Cultura Bíblica

Mons. Salvador Martínez Ávila

El artículo de este día buscará contestar las preguntas siguientes: ¿Qué estaba pasando en la vida de Jesús cuando le dijo estas cosas a Nicodemo? Si Dios envió a su Hijo al Mundo no para juzgarlo sino para salvarlo ¿En qué sentido se sigue hablando en el texto de personas juzgadas?


Lo que leemos el día de hoy es la segunda parte del diálogo entre Jesús y Nicodemo. El encuentro entre ellos se dio en Jerusalén durante la noche. Este dato, dentro de los símbolos que maneja el evangelista san Juan, indica que la situación de Nicodemo no era de apertura y aceptación de Jesús. El Señor Jesús estaba iniciando su ministerio y suponemos que tanto en Jerusalén como en Galilea iniciaba su fama por haber realizado algunos milagros.
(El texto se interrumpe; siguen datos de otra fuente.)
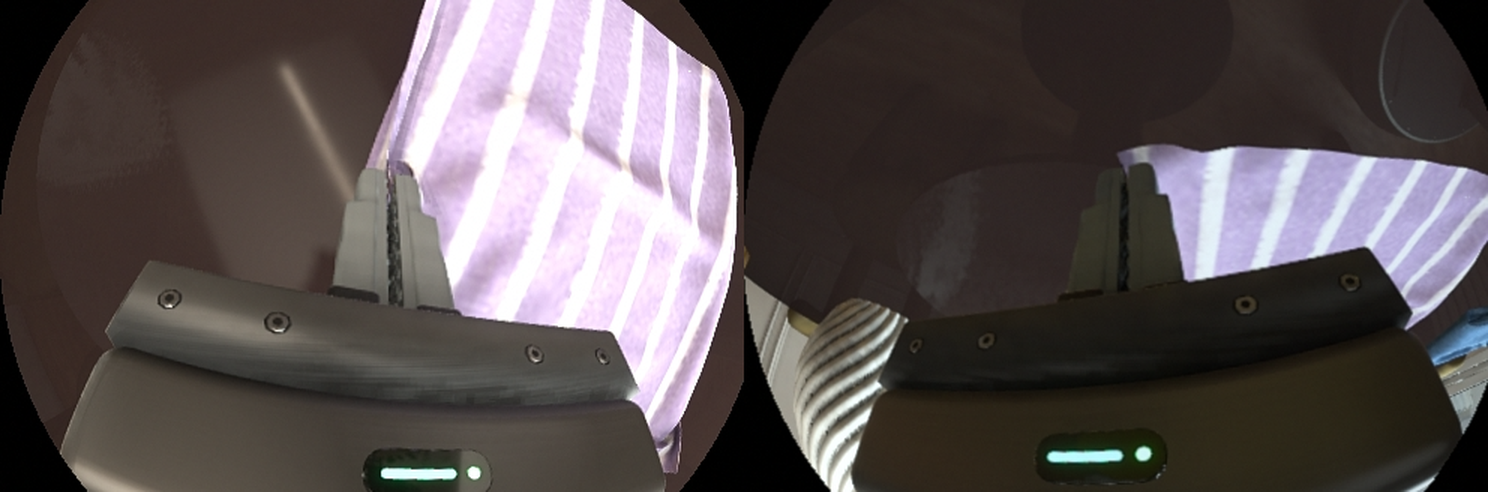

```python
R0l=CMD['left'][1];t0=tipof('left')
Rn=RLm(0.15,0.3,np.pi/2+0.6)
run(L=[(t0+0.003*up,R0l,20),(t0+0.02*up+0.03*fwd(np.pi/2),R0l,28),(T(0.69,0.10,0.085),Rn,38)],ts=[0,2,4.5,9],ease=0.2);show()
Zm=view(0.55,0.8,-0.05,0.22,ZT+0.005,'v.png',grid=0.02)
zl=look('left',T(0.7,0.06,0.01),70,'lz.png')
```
Nicodemo, atraído por esta fama, decidió buscar a Jesús, pero en el primer intercambio de frases el Señor lo sorprendió diciéndole que si no nacía de nuevo no entraría en el Reino de los Cielos. Ante la respuesta, un poco irónica de Nicodemo, inicia el discurso dando el sentido de nacer de nuevo, se trata de nacer del agua y del Espíritu.

El Señor entonces deriva su comunicación hacia el acontecimiento fundamental de la salvación que es la Crucifixión, esto el Señor Jesús lo expresó al decir: “como Moisés elevó la serpiente en el desierto, así tiene que ser elevado el Hijo del hombre para que todo el que crea tenga en él la vida eterna” (Jn 3,14-16).

Continuando con el discurso Nuestro Señor desarrolla el sentido de su envío a este mundo. Las distintas concepciones que se tenían sobre el fin del mundo consideraban, en primer lugar, que Dios vendría a poner en orden a los malvados por medio de castigos y destrucción de su mundo malvado. Entonces resulta lógico que Nuestro Señor aclarara que su venida no era con carácter de castigo, es decir punitivo, sino con carácter de salvación. Sin embargo, aclara un tema no menos importante, a saber, que la responsabilidad personal sigue en pie, que la salvación es algo que se acepta libremente y si no se acepta, entonces uno mismo se sitúa en la condenación, esto es lo que Nuestro Señor también le aclaró a Nicodemo y a todos nosotros cerrando de manera muy bella la invitación a nacer de nuevo, es decir, convertirse por la fe en Nuestro Señor Jesucristo. Pero siempre cabe la posibilidad de que alguien ame más sus malas obras y, en ese caso, no es Dios el que juzga y condena sino la misma persona que ha elegido de esa manera.